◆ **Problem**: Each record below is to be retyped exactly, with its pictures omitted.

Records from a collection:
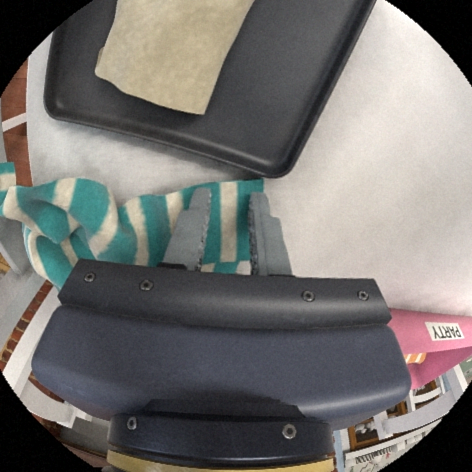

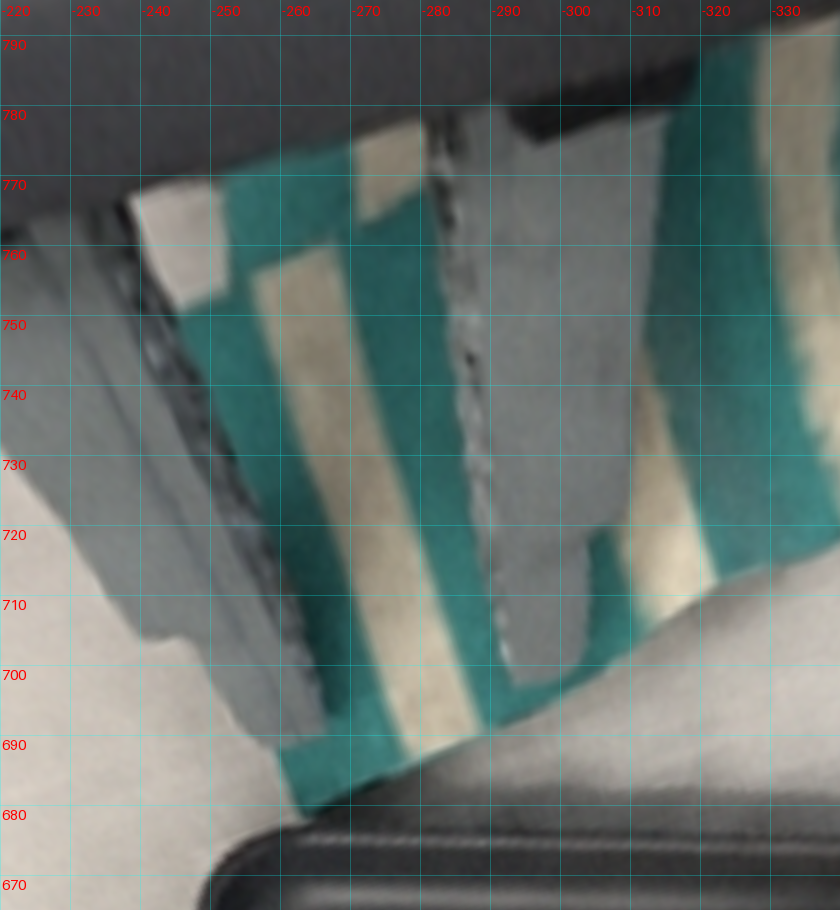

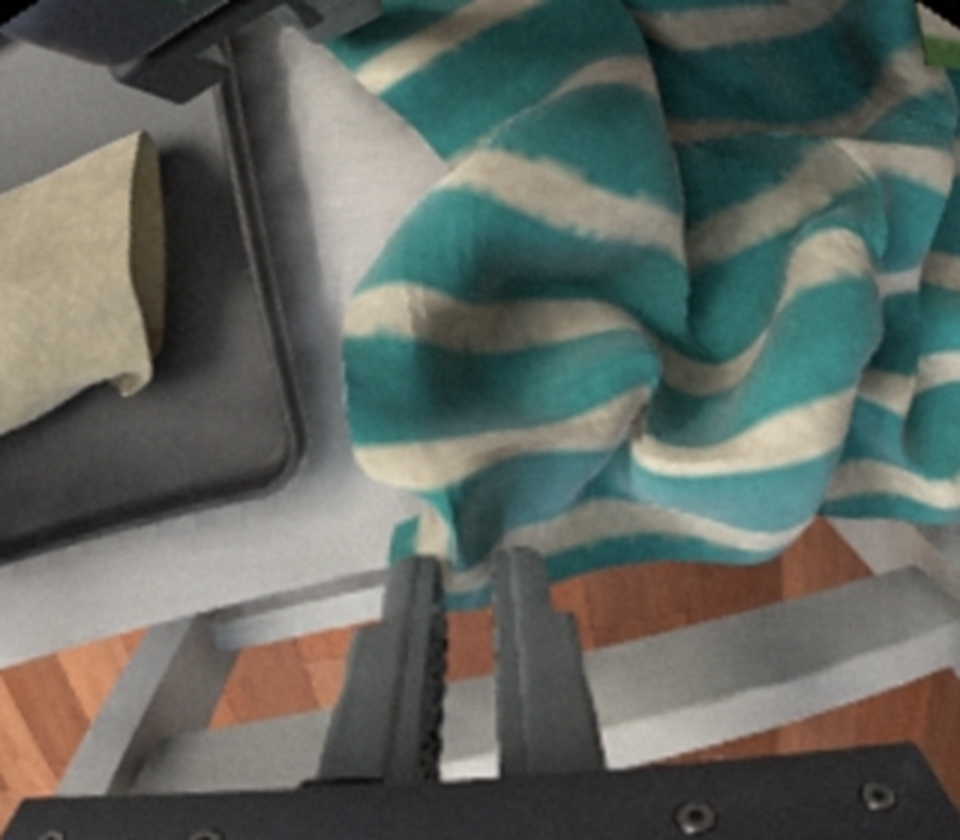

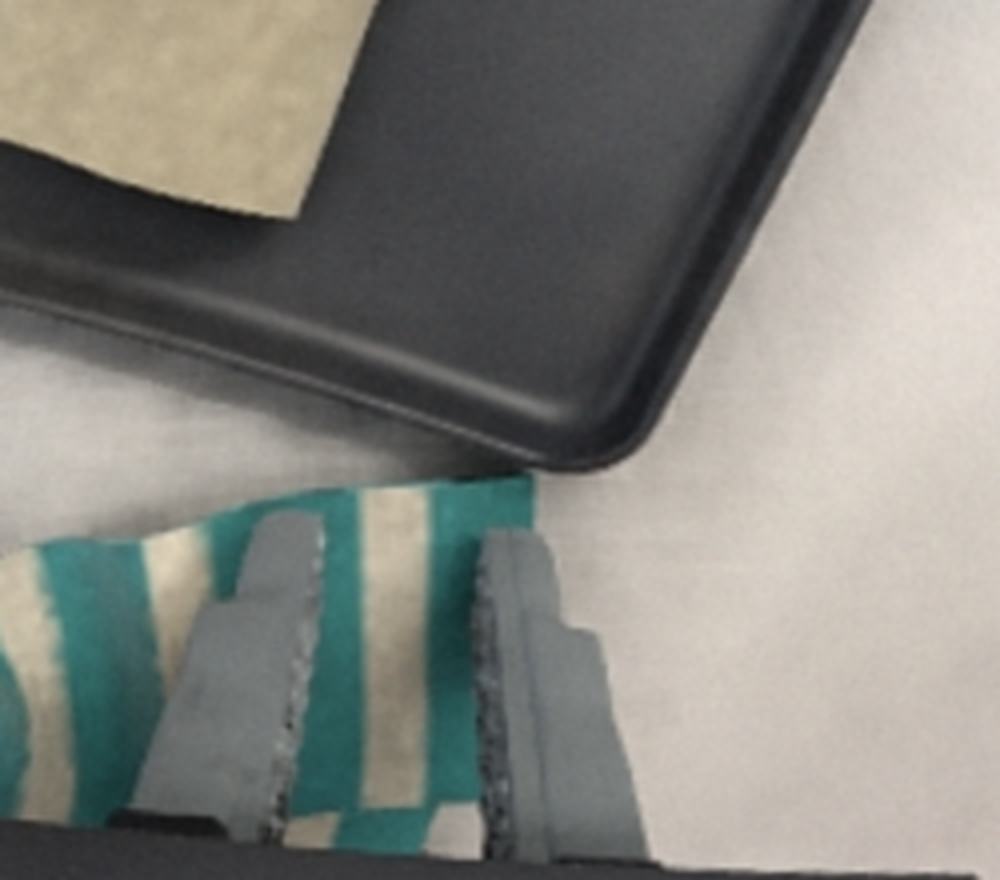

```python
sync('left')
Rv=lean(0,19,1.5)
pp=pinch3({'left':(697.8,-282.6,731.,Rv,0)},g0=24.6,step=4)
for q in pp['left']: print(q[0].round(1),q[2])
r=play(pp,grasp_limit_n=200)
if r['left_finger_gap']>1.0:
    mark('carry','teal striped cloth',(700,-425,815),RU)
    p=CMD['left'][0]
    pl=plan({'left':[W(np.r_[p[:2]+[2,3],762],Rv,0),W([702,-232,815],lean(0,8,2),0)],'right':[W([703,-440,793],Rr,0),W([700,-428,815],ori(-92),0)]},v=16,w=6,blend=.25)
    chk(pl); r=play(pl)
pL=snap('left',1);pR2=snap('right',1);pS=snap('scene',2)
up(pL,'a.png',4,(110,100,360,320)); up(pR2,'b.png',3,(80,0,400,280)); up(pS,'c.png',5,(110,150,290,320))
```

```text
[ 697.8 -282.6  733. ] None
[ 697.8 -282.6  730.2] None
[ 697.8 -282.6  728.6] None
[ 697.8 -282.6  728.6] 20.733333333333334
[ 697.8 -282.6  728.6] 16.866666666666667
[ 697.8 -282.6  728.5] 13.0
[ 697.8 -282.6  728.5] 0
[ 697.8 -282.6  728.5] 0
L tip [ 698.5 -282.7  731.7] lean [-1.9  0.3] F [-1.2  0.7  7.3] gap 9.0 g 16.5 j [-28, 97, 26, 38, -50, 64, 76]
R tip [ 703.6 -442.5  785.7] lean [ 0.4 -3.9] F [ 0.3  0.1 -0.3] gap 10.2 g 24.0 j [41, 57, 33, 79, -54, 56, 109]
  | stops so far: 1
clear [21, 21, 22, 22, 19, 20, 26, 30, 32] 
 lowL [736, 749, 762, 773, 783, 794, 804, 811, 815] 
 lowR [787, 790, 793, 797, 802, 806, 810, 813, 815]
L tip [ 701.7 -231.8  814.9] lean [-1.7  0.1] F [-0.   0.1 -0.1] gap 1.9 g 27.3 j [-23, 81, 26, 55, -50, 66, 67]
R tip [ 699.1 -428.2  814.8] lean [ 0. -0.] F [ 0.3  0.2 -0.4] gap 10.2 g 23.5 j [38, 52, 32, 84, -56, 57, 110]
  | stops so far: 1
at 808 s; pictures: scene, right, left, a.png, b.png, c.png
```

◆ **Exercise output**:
```python
sync('left')
Rv=lean(0,19,1.5)
pp=pinch3({'left':(697.8,-282.6,731.,Rv,0)},g0=24.6,step=4)
for q in pp['left']: print(q[0].round(1),q[2])
r=play(pp,grasp_limit_n=200)
if r['left_finger_gap']>1.0:
    mark('carry','teal striped cloth',(700,-425,815),RU)
    p=CMD['left'][0]
    pl=plan({'left':[W(np.r_[p[:2]+[2,3],762],Rv,0),W([702,-232,815],lean(0,8,2),0)],'right':[W([703,-440,793],Rr,0),W([700,-428,815],ori(-92),0)]},v=16,w=6,blend=.25)
    chk(pl); r=play(pl)
pL=snap('left',1);pR2=snap('right',1);pS=snap('scene',2)
up(pL,'a.png',4,(110,100,360,320)); up(pR2,'b.png',3,(80,0,400,280)); up(pS,'c.png',5,(110,150,290,320))
```

```text
[ 697.8 -282.6  733. ] None
[ 697.8 -282.6  730.2] None
[ 697.8 -282.6  728.6] None
[ 697.8 -282.6  728.6] 20.733333333333334
[ 697.8 -282.6  728.6] 16.866666666666667
[ 697.8 -282.6  728.5] 13.0
[ 697.8 -282.6  728.5] 0
[ 697.8 -282.6  728.5] 0
L tip [ 698.5 -282.7  731.7] lean [-1.9  0.3] F [-1.2  0.7  7.3] gap 9.0 g 16.5 j [-28, 97, 26, 38, -50, 64, 76]
R tip [ 703.6 -442.5  785.7] lean [ 0.4 -3.9] F [ 0.3  0.1 -0.3] gap 10.2 g 24.0 j [41, 57, 33, 79, -54, 56, 109]
  | stops so far: 1
clear [21, 21, 22, 22, 19, 20, 26, 30, 32] 
 lowL [736, 749, 762, 773, 783, 794, 804, 811, 815] 
 lowR [787, 790, 793, 797, 802, 806, 810, 813, 815]
L tip [ 701.7 -231.8  814.9] lean [-1.7  0.1] F [-0.   0.1 -0.1] gap 1.9 g 27.3 j [-23, 81, 26, 55, -50, 66, 67]
R tip [ 699.1 -428.2  814.8] lean [ 0. -0.] F [ 0.3  0.2 -0.4] gap 10.2 g 23.5 j [38, 52, 32, 84, -56, 57, 110]
  | stops so far: 1
at 808 s; pictures: scene, right, left, a.png, b.png, c.png
```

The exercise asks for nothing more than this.